Chapter 10: HTTP, APIs, and WebSockets


The Application Layer in Practice

Most network communication today happens over HTTP — the protocol that powers the web, REST APIs, microservices, and increasingly, machine-to-machine communication. WebSockets extend HTTP to provide full-duplex, persistent connections for real-time applications.

This chapter covers HTTP from the programmer’s perspective: making requests, building APIs, and implementing real-time communication with WebSockets.


HTTP Fundamentals

Request and Response

HTTP follows a request-response model:

Client → Server:
  GET /api/users HTTP/1.1
  Host: api.example.com
  Accept: application/json
  Authorization: Bearer token123

Server → Client:
  HTTP/1.1 200 OK
  Content-Type: application/json
  Content-Length: 42

  [{"id": 1, "name": "Alice"}]

HTTP Methods

Method Purpose Idempotent Safe
GET Retrieve a resource Yes Yes
POST Create a resource No No
PUT Replace a resource entirely Yes No
PATCH Partially update a resource No No
DELETE Remove a resource Yes No
HEAD Like GET but response has no body Yes Yes
OPTIONS Describe communication options Yes Yes

Status Codes

Range Category Common Codes
1xx Informational 100 Continue, 101 Switching Protocols
2xx Success 200 OK, 201 Created, 204 No Content
3xx Redirection 301 Moved, 302 Found, 304 Not Modified
4xx Client Error 400 Bad Request, 401 Unauthorized, 403 Forbidden, 404 Not Found
5xx Server Error 500 Internal Error, 502 Bad Gateway, 503 Service Unavailable

HTTP Clients with requests

The requests library is Python’s standard for synchronous HTTP:

import requests

# GET request
response = requests.get("https://httpbin.org/get")
print(response.status_code)  # 200
print(response.json())       # Parsed JSON

# POST with JSON body
data = {"name": "Alice", "email": "alice@example.com"}
response = requests.post("https://httpbin.org/post", json=data)

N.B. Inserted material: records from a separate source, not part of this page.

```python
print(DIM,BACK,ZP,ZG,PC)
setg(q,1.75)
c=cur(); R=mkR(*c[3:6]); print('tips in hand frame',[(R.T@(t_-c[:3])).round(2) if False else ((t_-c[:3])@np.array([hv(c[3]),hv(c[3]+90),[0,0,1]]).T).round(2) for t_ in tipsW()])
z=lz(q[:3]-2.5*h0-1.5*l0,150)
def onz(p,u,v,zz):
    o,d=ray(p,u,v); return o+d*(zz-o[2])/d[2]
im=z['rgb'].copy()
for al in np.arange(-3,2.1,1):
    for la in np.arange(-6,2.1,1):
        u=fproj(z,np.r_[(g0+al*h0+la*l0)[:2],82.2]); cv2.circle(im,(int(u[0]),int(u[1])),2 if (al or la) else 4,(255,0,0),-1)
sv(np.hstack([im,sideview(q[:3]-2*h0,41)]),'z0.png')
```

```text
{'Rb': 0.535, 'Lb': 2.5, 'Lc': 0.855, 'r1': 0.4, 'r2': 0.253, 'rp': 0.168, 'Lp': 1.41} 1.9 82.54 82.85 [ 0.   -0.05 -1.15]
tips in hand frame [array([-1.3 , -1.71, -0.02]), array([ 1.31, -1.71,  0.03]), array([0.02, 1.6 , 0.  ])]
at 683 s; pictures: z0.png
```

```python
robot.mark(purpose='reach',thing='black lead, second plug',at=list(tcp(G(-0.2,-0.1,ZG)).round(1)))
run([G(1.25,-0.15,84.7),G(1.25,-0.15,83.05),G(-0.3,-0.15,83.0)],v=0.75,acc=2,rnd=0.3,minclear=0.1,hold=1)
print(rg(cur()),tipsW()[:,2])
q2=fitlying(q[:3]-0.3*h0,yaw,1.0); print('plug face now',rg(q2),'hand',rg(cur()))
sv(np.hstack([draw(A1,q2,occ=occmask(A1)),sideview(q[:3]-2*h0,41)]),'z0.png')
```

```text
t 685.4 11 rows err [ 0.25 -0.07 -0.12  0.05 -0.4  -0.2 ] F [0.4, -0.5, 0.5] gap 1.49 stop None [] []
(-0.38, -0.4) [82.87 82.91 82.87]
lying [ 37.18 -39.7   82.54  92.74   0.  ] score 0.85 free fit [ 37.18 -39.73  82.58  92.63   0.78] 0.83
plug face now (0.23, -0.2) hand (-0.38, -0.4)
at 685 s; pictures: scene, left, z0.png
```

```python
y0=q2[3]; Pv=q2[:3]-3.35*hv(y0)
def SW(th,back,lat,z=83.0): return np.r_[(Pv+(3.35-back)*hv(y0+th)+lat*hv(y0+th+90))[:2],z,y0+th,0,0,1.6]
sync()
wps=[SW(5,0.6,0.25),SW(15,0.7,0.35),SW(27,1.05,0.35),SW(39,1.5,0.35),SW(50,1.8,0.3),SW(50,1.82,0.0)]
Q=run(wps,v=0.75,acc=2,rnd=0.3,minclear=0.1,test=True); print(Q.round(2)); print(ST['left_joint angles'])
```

# Custom headers and authentication
response = requests.get(
    "https://api.example.com/data",
    headers={"Accept": "application/json"},
    auth=("username", "password"),
    timeout=10,
)

Session Management

Use a Session to persist settings across requests (connection pooling, cookies, headers):

import requests

session = requests.Session()
session.headers.update({"Authorization": "Bearer token123"})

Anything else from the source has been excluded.